In June 1630, nearly 18,000 Swedish troops landed in the Duchy of Pomerania, occupied by Wallenstein since 1627. Gustavus signed an alliance with Bogislaw XIV, Duke of Pomerania, securing his interests in Pomerania against the Catholic Polish–Lithuanian Commonwealth, another Baltic competitor linked to Ferdinand by family and religion.

Expectations of widespread support proved unrealistic; by the end of 1630, the only new Swedish ally was the Imperial town of Magdeburg, then besieged by the Catholic League. Despite the devastation inflicted on their territories by Imperial soldiers, Saxony and Brandenburg-Prussia were reluctant to back the Swedes. Both had their own ambitions in Pomerania, which clashed with those of Gustavus, while previous experience showed inviting external powers into the Empire was easier than getting them to leave.

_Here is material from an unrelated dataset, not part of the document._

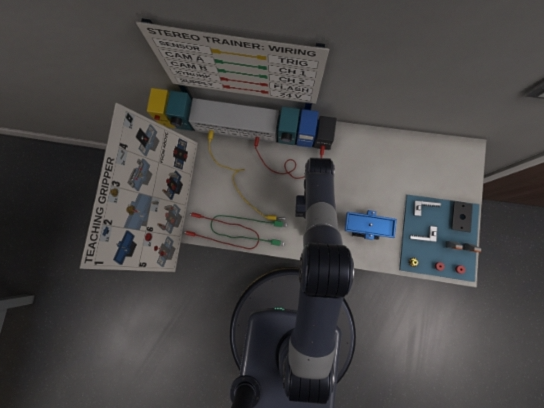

Although the Swedes expelled the Imperials, this simply replaced one set of plunderers with another; Gustavus could not support so large an army, and his unpaid and unfed troops became increasingly mutinous and ill-disciplined. In January 1631, John George of Saxony hosted a conference of German Protestant states at Leipzig, hoping to create a neutrality pact. Gustavus responded by advancing through Brandenburg, as far as Bärwalde, on the Oder, where he set up camp. This secured his rear before moving onto Magdeburg, while making a clear point to those meeting in Leipzig.

==Negotiations==
For much of the 16th and 17th centuries, Europe was dominated by the rivalry between France and the Habsburgs, rulers of Spain and the Holy Roman Empire. During the 1620s, France was divided by renewed religious wars and Cardinal Richelieu, chief minister from 1624 to 1642, avoided open conflict with the Habsburgs. Instead, he financed their opponents, including the Dutch, the Ottomans, and Danish intervention in the Thirty Years War.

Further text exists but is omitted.